Recognised and regulated to award accredited qualifications by the Office of the Qualifications and Examinations Regulator (Ofqual), Qualifications Wales and the Council for the Curriculum, Examinations and Assessment (CCEA).

== Conferences and training ==
RSPH hosts an annual programme of conferences, webinars, events and training in subjects including water hygiene, infection control, food safety and mental wellbeing. RSPH also runs a two-week intensive preparation course for the Faculty of Occupational Medicine's Diploma exam.

== Accreditation ==
RSPH has been running accreditation services continuously since 1904, endorsing products, services and more recently campaigns, which contribute to improvements in hygiene, public health and safety.

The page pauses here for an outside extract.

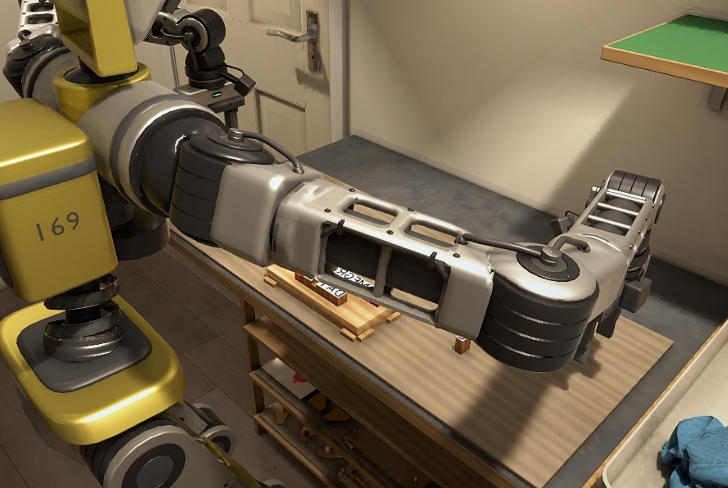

It has three accreditation services: one for campaigns, one for training programmes and one for university modules, which are either in-house or provided by third sector organisations. The common theme is maintaining high standards of hygiene, public health and safety.

== Campaigning ==
Public health encompasses all aspects of health protection and health promotion and this is reflected throughout RSPH's projects, policy work, reports and campaigns.

Campaigns include:
- Health on the High Street. The objective of this campaign was to help businesses and local authorities to improve the health of their communities.
- Life on Debt Row. Backed by a report examining the effect of debt on health and wellbeing, this campaign called for action from the UK government and industry to protect the health and wellbeing of credit users.
- #StatusOfMind. Supported by a report examining the positive and negative effects of social media on young people's health, this campaign called for action from government, social media companies and policy makers to help promote the positive aspects of social media for young people, whilst mitigating the potential negatives.
- Taking a New Line on Drugs. With reference to the wider ‘drugscape’ of legal drugs such as alcohol and tobacco, the report underpinning this campaign sets out a new vision for a holistic public health-led approach to drugs policy at a UK-wide level.
- #LidonLoots. The RSPH-led Gambling Health Alliance called for loot boxes in video games to be classed as a form of gambling.

== Programmes ==
RSPH works with a range of national and regional partners to develop, support and implement programmes and initiatives aimed at supporting the public's health and wellbeing.

== Alliances ==
RSPH leads Gambling Health Alliance, which brings together organisations and individuals who have a shared interest in reducing the damage caused to health and wellbeing from gambling.

== Journals ==
RSPH publishes three peer-reviewed journals on public health, Perspectives in Public Health, Public Health and Public Health in Practice.
- Public Health. Public Health is one of the world's oldest public health journals, having been in continuous publication since 1888. Public Health publishes original research papers and reviews on all aspects of public health and is aimed at public health practitioners and researchers. It has an International Editorial Board made up of a distinguished panel of public health experts from around the world.
- Perspectives in Public Health. Perspectives in Public Health combines peer-reviewed research and reviews with practice-based current topic and opinion articles, news, case studies, book reviews, and updates on our latest work. It has both an editorial board and an International Advisory Board.
- Public Health in Practice. Public Health in Practice is a gold open-access journal in the field of population health, and the sister journal to Public Health.